The next day was long. We set off in the dark with determination and Anton was as positive as ever. Stopping at a ford we could see striations, made by generations of tribesmen who had sharpened their spears on the water-scoured rocks. Here are millennia of hunting history.
Many plains animals love to sunbathe, so sunrise is a great chance to see them stepping out of their night-time shelter to catch the first rays. That morning, we were treated to a rare sight. A beautiful bushbuck marched forward and sniffed the air. But he was not alone. Another equally handsome male arched his neck, and the pair goose-stepped round one other, each displaying his more impressive side, and giving us a breathtaking floor show in the process.
I had a licence to take a bushbuck or a reedbuck and Anton advocated stalking in while the boys were distracting each other but, having missed a chance at a reedbuck the previous day, it felt like cheating to “change horses midstream” so, reluctantly, we pressed on. Hours and miles passed. Even white rhino were in danger of seeming “common or garden”, and the rifle stayed in its slip.
Then, there was a glimmer of hope when our scout spotted something. Even through binoculars I’m not sure whether I could see him or not; I wanted to, which is nearly the same. I’m pretty sure he saw me, though. We must have covered the ground as thoroughly as any spaniel before admitting the chance was gone. The radio crackled: “Were we ever planning on coming back for lunch?” Not without success; we were adamant. Walking through head-high grass on the appropriately named Mtziki Hill (mtziki means reedbuck in Zulu), we saw a beauty briefly. Only a flick of his dark horns gave him away before he fled.
Eventually, Anton told me to look through the rifle scope and asked tactfully, “Do you think there is still enough light?” I had to admit that there was not. I was elated by the day’s experience. We had been unsuccessful and were covered in black jacks – a spiky equivalent of goosegrass that prick like needles and pins – but, in 12 hours, not a moment felt wasted. Fortunately, stressed muscles can be soothed in a bath with a view, or a roof-top hot tub, while steaks are seared on the braai.
The next morning was our last chance but everyone held their nerve. The weather helped. There was more cloud and a breeze, so we concentrated on sheltered valleys, working our way below the skyline of Mtziki Hill and glassing the low ground. Waterbuck, serval and zebra browsed below. I was beginning to lose heart and was gazing blindly at a rock or mound of earth until I felt an urgent tap on my shoulder: “Look there.”
Like a magic-eye picture coming into focus, the mound at which I was staring suddenly became a reedbuck. All the others had evaporated in front of us but this one did the exact opposite. Cursing every loose stone, we inched farther down the hill to rest in a perfect spot – a little, level nest with a small bush, just big enough to accommodate two friends and partially hidden from the valley floor. Hunched here, at last I made the successful shot.

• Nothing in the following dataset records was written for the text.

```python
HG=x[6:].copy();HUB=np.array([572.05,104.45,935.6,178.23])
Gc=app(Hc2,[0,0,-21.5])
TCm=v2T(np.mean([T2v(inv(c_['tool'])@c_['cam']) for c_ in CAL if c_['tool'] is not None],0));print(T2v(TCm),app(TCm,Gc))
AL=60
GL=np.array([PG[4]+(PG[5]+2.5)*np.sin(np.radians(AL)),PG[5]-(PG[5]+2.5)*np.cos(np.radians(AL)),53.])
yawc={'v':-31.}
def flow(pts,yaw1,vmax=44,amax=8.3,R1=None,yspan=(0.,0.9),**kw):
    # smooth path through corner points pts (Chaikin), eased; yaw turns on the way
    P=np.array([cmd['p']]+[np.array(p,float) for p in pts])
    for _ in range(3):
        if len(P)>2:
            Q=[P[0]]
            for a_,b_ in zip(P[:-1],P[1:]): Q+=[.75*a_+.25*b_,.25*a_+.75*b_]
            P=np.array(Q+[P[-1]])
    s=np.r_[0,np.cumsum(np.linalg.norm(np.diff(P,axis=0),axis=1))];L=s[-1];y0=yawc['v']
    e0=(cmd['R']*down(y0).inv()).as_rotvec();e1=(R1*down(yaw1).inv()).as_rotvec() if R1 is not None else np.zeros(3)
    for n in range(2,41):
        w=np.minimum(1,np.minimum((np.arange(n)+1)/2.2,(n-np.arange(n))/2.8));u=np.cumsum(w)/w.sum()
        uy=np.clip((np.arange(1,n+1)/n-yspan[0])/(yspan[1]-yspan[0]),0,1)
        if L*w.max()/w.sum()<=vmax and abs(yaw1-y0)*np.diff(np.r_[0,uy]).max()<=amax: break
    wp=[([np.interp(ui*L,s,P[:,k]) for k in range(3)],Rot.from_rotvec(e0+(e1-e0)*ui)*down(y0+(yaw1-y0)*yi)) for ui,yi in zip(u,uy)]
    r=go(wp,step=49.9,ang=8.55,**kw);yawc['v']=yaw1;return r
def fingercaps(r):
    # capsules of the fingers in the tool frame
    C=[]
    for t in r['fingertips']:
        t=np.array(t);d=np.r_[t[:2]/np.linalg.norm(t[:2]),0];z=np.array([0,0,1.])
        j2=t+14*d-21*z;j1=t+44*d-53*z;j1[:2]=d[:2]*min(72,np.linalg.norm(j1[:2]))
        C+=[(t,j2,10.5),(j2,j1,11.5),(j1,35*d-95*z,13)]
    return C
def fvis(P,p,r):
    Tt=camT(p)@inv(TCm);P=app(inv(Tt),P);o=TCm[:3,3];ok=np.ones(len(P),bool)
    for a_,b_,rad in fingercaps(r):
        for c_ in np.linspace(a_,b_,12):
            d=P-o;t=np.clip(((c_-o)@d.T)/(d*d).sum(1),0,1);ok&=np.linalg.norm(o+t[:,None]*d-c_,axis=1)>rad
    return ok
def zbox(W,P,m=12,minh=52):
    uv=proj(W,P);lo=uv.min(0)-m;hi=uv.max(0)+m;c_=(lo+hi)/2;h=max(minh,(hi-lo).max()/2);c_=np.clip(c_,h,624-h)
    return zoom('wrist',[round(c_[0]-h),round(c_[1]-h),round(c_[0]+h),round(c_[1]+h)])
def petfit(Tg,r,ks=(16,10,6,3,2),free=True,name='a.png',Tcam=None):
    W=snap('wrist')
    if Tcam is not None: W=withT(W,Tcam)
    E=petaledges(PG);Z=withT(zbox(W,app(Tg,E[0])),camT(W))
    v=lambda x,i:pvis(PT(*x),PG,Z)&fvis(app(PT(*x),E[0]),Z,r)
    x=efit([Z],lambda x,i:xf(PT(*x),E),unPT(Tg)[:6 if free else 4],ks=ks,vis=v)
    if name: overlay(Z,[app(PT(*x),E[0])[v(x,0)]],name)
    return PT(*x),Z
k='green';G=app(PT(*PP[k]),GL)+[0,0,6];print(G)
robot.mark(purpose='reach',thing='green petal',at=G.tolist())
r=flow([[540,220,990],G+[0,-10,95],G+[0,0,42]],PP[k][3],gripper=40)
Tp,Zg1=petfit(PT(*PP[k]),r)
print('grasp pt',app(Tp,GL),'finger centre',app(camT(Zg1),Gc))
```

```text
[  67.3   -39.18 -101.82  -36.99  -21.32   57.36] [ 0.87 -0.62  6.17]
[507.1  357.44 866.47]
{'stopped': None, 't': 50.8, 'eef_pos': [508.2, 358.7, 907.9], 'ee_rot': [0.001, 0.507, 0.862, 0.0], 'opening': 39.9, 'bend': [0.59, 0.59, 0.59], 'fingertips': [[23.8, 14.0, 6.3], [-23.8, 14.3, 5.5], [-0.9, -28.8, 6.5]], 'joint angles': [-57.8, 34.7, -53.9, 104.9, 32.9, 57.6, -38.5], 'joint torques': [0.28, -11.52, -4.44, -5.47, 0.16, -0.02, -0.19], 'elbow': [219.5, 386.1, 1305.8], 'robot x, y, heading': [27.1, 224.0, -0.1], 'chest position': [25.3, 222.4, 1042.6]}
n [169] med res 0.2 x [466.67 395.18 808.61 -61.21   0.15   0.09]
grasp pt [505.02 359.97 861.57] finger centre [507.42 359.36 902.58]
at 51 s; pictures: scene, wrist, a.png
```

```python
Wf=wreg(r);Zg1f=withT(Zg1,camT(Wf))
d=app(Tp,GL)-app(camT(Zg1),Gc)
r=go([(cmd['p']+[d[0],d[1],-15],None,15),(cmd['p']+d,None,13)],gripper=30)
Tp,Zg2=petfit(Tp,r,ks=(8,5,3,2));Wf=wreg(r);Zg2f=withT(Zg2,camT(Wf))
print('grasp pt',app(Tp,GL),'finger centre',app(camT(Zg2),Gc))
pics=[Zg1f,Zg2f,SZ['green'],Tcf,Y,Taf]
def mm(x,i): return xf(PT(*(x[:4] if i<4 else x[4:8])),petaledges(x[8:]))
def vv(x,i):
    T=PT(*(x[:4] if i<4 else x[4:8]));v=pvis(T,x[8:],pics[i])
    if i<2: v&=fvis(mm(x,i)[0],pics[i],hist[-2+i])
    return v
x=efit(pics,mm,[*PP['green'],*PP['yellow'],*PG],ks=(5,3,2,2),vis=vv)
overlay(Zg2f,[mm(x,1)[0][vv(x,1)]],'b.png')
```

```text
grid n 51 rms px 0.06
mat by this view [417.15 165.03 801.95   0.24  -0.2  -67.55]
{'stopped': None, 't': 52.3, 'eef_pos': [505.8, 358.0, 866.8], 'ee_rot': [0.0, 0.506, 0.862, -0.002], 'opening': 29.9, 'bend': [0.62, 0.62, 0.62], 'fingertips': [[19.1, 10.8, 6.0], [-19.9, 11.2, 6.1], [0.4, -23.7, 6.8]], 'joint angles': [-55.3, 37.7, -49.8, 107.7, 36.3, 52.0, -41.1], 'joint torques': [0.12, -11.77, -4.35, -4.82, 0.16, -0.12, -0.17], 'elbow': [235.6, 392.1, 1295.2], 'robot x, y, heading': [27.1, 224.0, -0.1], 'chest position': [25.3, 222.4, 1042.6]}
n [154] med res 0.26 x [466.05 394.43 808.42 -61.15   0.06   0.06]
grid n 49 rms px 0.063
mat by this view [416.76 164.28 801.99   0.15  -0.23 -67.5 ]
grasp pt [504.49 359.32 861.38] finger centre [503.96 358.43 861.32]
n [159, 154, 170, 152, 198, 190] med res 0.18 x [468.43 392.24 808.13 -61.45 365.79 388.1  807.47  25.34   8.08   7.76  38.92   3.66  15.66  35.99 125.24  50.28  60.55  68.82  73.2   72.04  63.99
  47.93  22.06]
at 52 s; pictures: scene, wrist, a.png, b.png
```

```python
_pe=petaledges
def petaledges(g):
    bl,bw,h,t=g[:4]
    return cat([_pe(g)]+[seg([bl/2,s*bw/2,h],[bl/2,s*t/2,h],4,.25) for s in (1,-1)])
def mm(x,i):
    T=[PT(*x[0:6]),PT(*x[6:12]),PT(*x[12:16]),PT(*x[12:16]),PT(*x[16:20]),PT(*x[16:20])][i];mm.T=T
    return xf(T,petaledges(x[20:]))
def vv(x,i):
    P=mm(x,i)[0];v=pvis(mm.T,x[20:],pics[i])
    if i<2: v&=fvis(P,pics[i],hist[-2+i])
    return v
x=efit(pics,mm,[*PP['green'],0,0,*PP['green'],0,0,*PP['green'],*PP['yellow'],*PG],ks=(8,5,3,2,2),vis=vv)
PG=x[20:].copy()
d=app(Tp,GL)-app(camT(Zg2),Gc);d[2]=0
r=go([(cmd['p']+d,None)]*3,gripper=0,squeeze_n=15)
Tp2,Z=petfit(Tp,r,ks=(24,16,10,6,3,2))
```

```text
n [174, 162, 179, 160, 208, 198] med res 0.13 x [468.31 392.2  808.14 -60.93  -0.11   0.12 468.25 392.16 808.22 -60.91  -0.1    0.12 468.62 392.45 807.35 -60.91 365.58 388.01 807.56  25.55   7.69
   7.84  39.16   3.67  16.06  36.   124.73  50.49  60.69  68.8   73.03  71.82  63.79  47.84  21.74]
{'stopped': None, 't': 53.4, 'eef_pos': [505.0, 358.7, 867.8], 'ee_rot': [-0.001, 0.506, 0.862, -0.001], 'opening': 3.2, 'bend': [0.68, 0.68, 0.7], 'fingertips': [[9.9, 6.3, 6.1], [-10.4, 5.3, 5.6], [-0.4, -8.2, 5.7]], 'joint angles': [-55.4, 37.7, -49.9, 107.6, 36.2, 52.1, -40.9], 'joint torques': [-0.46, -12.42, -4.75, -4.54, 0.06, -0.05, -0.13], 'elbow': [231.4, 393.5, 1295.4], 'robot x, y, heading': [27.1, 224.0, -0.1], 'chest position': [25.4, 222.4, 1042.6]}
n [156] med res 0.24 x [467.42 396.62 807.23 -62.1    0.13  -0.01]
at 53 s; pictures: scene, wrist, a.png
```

The reedbuck came down in the grass; we marked him but he still wasn’t easy to find. Their camouflage works just as well in death. Standing out of sight and sound of the modern world, with a warm scent of rust and malt from the blood and the beast, and the air heavy with a storm, I was transfixed. There was a distant, deep rumble of thunder.
That evening, we had supper at the River Camp, with its thatched, stone rondavels on the bank of Bushman’s River, and watched a heart-shaking display from the prize-winning Zulu dance troupe that the property sponsors.
There is so much to enjoy here, be it hunting, fly-fishing, history or simply landscape, while feeling entirely at home. Robert Redford may not be included but for a while at least you, too, can have a farm in Africa.